You look at the forests on the mountainous edges of SouthWestern Colorado’s San Luis Valley, and you see this dull orange hue.

"broad swaths of dead trees killed by the spruce beetle."

When Larry Floyd started fighting fires here in the mid-1990s, conditions were different.

“We didn’t have as severe a drought, we didn’t have as much bug kill.”

So there is a lot more wildfire fuel out there, those dry dead trees. That’s a concern for the tiny town of Del Norte, but not for the reason you might think. The San Luis Valley itself is open and flat and pretty much a desert and Del Norte’s kind of plopped right in the middle of it, far from the forests. But the town’s public works supervisor, Kevin Larimore, says there is a risk to their power supply.

“Most of the valley is actually served off one line coming in the valley.”

One major line, coming in through the mountains, through the trees.

“If that line was to go down, then most of the valley I think would lose electrical power.”

Del Norte, though, it’s covered in solar panels.

“They’re at the town hall, the town shop and the police department.”

The city government installed them a couple years ago, to try to save money on electric bills.

We’re driving over to the two biggest systems, powering the town’s water supply.

“Coming up here to the right there…”

Great, since they’re generating all this power--Del Norte’s ready for a wildfire, right? Well, no….the same thing that could cut Del Norte off from the outside world, it would sabotage their solar system, too.

BOYCE: “If there’s a wildfire that knocks out the power infrastructure, these solar panels won’t power the town.”

LARIMORE: “No, to my understanding they won’t.”

Weird as it sounds, Del Norte’s solar panels are actually dependent on the grid. And this is how it is the vast VAST majority of the time.

James Newcomb studies this kind of stuff for the Rocky Mountain Institute in Boulder, Colorado. He points to Hurricane Sandy thrashing the East Coast nearly two years ago.

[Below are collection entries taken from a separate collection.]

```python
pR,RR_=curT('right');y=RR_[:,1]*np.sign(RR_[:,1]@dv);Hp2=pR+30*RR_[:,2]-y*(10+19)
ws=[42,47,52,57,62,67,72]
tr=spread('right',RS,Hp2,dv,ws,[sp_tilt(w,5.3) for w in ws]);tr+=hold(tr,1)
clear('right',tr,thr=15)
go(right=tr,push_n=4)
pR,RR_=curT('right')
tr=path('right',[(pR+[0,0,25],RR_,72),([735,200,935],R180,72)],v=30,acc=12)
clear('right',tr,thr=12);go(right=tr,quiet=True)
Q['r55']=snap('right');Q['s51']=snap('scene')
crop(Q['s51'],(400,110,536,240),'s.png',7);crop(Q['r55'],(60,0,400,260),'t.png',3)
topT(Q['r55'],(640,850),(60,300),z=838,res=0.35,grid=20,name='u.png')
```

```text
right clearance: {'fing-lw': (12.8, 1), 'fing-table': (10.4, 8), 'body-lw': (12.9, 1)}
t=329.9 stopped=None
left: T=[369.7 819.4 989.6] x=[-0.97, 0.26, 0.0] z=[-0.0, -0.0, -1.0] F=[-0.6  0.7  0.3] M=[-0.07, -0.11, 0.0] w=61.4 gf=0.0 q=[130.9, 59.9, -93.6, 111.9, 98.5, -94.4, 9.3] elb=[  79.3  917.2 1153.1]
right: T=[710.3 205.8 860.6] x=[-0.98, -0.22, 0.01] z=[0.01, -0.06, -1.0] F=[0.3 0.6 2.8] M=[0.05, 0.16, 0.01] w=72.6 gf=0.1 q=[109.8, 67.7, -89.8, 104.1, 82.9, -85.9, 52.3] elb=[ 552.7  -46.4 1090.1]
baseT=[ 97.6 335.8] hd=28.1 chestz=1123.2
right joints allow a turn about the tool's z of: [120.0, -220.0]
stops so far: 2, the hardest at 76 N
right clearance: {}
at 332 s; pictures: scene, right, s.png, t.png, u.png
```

“In New Jersey there are hundreds of megawatts of solar power.”

During Sandy there were widespread blackouts--sometimes for weeks. But all those solar panels, nothing.

“Because it’s been connected to the grid in a way that it can’t operate if the grid isn’t up.”

More severe weather events have been leading to more power outages. And we can actually show that change over the last fifteen years. Inside Energy compiled this data for the first time. And you can see it all on our website.

So having to deal with more of these power outages, and staring out at rooftop after rooftop of useless shining solar bricks--that’s irritating community planners. James Newcomb says it is set up this way for a reason--for safety.

“So we typically have built the grid and operate it as one big system.”

And if you have a bunch of workers out fixing power lines after a blackout, the lines need to be dead. There can’t be a bunch of solar energy running up the wires the wrong way. It’s possible to modify that though.

“And the transition we’re now talking about is one that makes it possible to operate some small pieces of the grid independently.”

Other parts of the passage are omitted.